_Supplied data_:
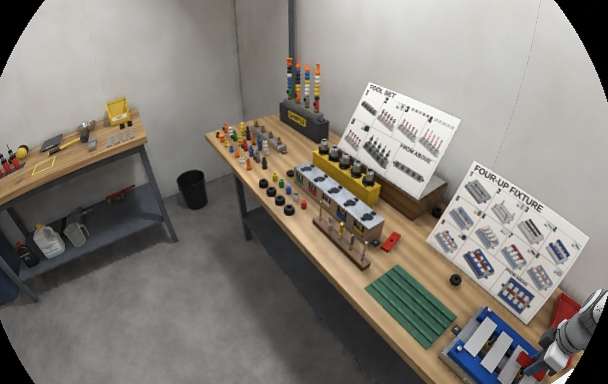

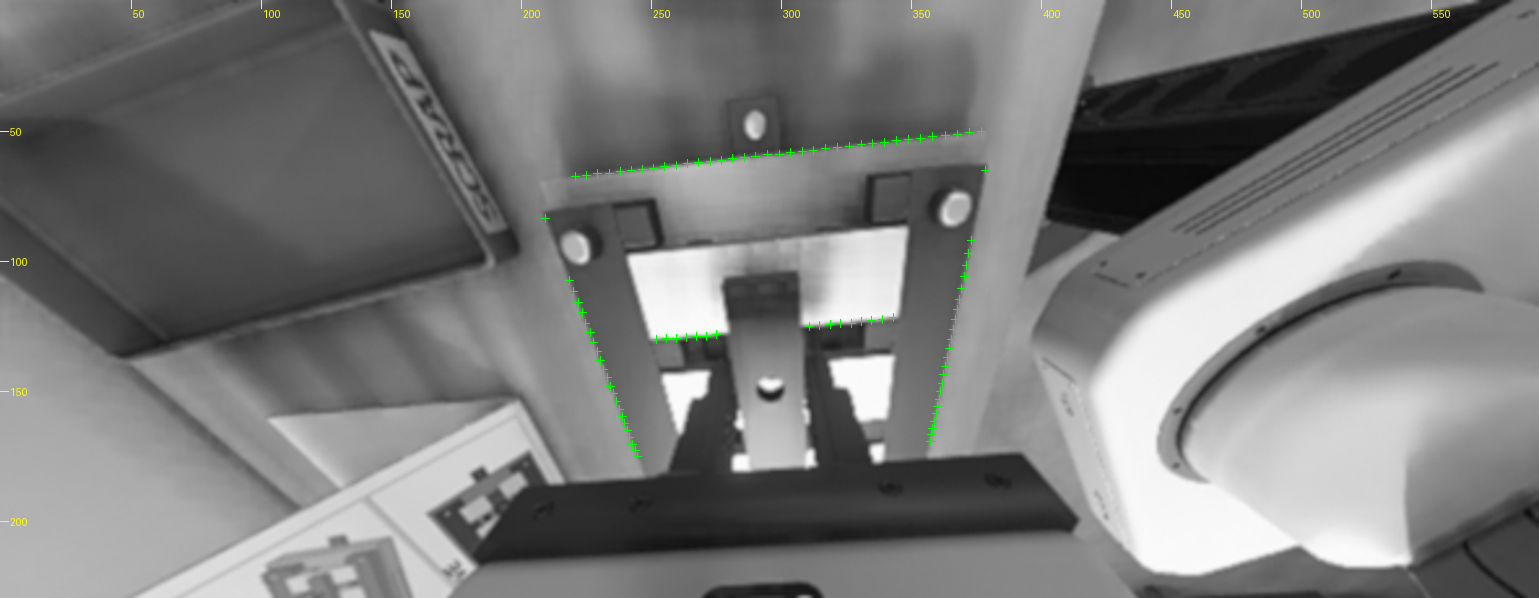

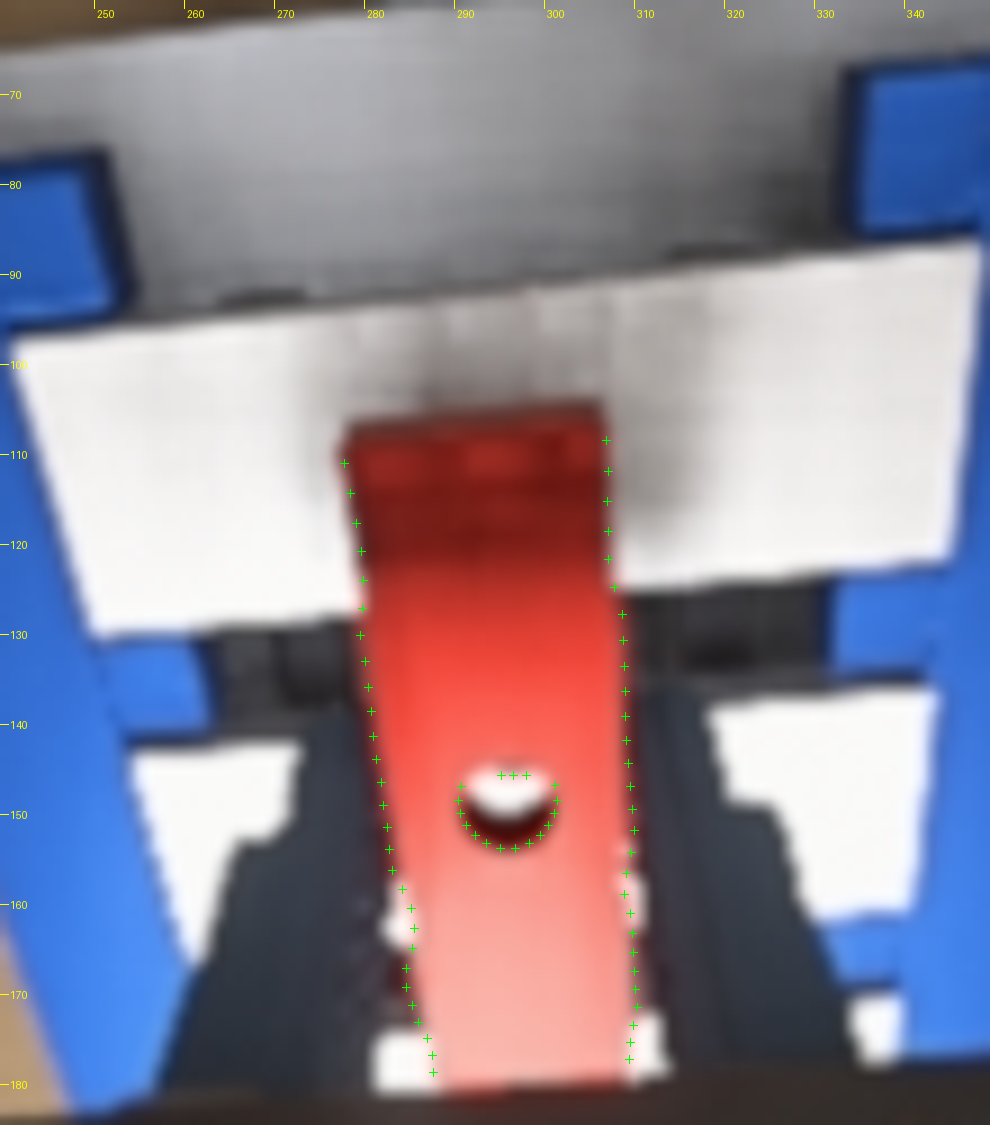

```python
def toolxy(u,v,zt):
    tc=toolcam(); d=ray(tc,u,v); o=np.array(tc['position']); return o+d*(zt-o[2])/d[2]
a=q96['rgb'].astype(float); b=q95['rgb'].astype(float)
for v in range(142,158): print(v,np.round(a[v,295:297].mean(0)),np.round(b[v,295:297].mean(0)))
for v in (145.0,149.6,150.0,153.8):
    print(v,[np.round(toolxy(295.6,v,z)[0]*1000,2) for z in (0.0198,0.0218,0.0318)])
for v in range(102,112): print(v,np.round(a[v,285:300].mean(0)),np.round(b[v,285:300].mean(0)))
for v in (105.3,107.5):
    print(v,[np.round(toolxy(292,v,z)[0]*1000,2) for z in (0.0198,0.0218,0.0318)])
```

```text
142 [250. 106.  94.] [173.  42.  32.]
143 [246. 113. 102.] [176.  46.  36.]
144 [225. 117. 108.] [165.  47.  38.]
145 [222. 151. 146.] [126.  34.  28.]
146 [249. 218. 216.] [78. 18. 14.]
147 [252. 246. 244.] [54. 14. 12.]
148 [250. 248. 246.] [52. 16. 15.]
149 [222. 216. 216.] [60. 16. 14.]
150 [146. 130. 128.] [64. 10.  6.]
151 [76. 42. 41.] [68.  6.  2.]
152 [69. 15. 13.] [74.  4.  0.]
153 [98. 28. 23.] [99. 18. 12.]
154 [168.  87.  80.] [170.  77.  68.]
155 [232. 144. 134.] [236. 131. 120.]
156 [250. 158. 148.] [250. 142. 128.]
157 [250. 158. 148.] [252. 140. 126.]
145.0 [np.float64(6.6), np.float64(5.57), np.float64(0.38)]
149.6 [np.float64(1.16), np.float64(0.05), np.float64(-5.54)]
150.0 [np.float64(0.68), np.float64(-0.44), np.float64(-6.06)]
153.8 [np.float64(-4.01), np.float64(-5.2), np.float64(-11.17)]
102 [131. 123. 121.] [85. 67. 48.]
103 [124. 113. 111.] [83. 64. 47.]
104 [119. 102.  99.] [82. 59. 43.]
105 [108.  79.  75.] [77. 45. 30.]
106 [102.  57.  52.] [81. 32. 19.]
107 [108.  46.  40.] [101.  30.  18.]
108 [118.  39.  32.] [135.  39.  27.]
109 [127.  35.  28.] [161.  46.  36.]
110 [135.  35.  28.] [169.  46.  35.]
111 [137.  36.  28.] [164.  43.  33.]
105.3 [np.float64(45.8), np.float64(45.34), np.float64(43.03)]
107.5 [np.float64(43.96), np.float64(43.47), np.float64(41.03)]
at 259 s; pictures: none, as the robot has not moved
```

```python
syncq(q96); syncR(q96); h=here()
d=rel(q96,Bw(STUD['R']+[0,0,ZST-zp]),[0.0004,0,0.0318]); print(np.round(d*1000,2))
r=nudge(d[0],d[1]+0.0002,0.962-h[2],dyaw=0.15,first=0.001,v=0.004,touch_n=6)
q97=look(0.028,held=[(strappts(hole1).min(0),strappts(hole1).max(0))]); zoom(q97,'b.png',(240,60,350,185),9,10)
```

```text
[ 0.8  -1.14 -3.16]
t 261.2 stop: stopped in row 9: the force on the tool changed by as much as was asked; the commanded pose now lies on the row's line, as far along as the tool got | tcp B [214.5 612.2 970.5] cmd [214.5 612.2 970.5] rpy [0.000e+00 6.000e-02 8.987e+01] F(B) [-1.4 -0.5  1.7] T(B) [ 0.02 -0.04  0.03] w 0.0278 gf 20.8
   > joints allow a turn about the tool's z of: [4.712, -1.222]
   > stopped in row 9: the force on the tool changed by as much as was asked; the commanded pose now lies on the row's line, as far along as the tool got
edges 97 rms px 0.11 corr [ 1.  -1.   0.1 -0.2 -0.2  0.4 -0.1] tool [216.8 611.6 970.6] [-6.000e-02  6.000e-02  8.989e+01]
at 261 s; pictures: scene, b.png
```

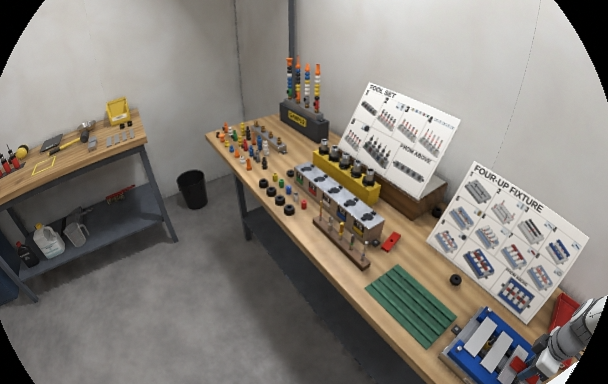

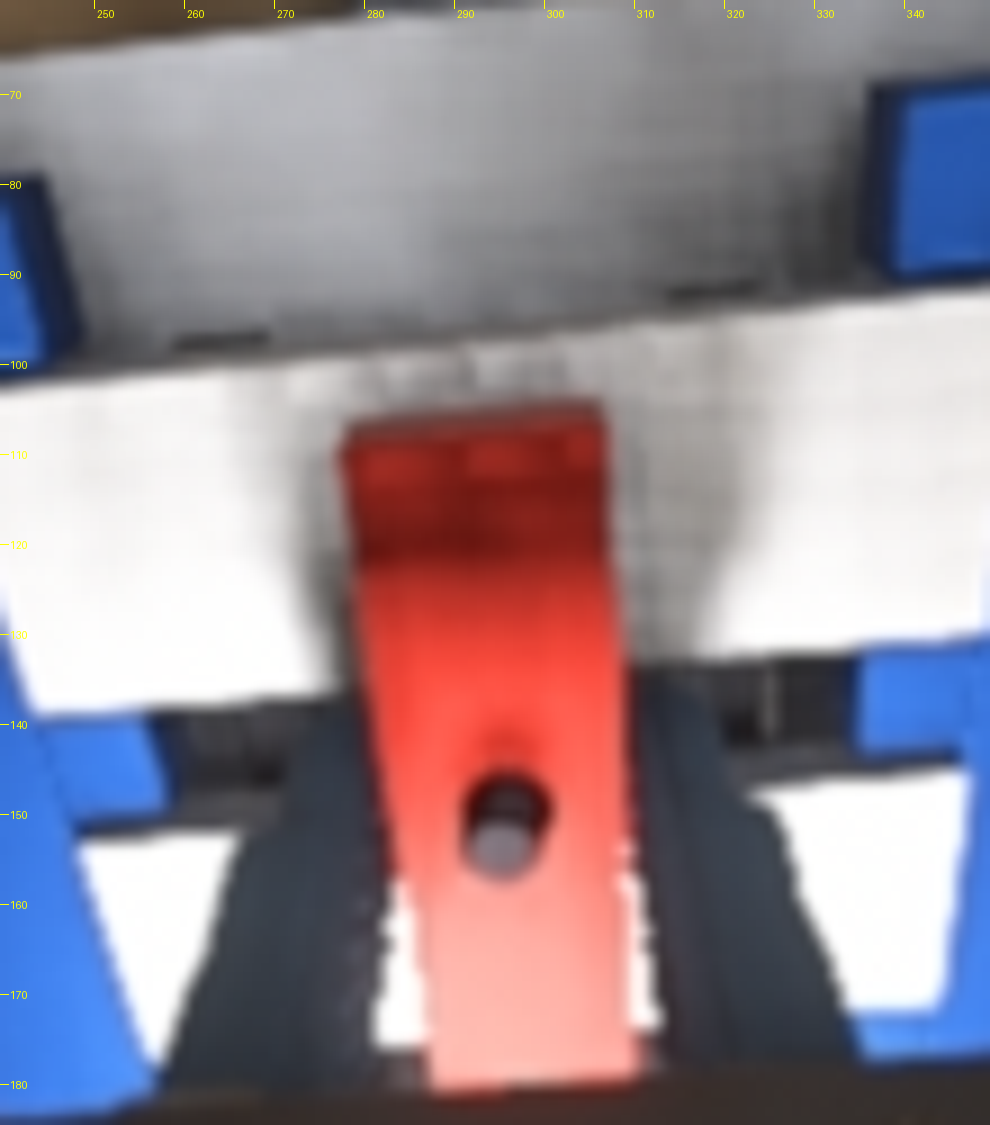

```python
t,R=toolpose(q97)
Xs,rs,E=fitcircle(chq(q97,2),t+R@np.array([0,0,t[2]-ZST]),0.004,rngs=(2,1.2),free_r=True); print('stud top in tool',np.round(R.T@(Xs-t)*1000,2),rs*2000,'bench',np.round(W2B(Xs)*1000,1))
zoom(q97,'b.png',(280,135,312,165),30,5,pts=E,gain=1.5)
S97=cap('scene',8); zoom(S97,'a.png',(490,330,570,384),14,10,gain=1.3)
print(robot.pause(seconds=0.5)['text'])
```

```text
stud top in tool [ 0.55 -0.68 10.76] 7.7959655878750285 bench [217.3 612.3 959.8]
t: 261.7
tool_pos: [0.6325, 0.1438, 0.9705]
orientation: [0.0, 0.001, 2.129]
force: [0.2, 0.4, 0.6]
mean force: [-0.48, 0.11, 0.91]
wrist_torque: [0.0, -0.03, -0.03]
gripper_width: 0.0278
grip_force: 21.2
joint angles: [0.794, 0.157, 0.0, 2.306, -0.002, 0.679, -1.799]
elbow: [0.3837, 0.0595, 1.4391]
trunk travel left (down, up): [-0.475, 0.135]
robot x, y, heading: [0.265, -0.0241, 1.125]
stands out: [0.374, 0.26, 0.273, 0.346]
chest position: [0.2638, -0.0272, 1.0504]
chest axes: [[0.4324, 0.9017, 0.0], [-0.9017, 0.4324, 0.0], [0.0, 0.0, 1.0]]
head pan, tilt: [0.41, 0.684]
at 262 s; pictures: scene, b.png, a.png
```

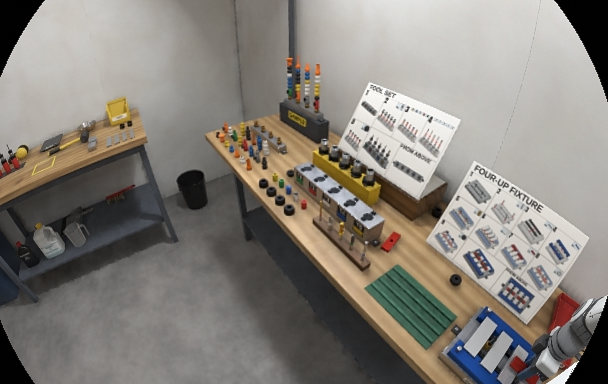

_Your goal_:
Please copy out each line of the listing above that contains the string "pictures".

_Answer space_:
at 259 s; pictures: none, as the robot has not moved
at 261 s; pictures: scene, b.png
at 262 s; pictures: scene, b.png, a.png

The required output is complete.